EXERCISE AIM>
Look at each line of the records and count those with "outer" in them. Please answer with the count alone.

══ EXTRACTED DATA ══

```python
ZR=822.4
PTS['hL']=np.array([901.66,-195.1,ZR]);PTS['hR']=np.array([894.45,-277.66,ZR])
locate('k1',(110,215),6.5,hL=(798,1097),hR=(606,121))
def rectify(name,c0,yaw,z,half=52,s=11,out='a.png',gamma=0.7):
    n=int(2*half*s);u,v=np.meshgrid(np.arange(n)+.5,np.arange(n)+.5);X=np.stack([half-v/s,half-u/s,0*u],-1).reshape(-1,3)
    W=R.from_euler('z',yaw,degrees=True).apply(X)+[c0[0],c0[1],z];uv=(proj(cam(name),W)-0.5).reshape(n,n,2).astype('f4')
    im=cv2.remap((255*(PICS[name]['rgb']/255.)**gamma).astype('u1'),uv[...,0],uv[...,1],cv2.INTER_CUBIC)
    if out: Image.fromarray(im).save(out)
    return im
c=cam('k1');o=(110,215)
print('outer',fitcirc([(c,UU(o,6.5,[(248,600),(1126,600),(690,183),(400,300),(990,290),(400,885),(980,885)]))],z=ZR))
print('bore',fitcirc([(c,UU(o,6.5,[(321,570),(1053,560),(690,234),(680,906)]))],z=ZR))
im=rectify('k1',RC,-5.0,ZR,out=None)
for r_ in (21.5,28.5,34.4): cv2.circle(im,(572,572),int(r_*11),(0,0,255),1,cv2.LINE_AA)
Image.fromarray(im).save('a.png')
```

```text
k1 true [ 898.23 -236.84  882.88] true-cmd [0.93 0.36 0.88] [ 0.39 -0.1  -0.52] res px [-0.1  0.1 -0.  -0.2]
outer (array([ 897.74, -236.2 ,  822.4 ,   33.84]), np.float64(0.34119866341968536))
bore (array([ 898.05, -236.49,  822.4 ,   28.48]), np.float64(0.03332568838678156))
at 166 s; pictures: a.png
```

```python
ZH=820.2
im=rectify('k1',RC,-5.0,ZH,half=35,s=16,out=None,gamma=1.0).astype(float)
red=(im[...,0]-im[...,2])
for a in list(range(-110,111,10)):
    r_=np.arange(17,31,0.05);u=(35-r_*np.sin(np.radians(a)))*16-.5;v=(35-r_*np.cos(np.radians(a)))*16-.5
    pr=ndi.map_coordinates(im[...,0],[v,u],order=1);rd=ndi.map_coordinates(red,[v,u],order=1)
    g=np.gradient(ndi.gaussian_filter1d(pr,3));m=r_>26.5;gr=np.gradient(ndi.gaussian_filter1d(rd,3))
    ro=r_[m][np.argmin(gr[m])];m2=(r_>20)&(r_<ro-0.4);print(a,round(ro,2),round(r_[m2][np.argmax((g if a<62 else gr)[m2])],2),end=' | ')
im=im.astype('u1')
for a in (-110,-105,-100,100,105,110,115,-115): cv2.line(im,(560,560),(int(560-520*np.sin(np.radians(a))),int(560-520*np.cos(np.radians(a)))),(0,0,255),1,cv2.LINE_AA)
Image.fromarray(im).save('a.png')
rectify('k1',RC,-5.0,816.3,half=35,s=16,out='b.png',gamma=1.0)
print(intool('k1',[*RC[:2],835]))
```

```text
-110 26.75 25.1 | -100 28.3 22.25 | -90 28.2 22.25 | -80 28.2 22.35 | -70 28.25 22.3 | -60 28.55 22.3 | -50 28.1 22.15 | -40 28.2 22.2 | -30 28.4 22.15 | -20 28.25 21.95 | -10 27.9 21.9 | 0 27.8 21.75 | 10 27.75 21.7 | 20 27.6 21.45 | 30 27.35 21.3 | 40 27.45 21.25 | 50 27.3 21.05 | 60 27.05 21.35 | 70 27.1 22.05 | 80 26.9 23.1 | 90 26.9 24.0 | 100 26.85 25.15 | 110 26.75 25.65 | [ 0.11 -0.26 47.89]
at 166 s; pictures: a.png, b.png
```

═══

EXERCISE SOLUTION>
2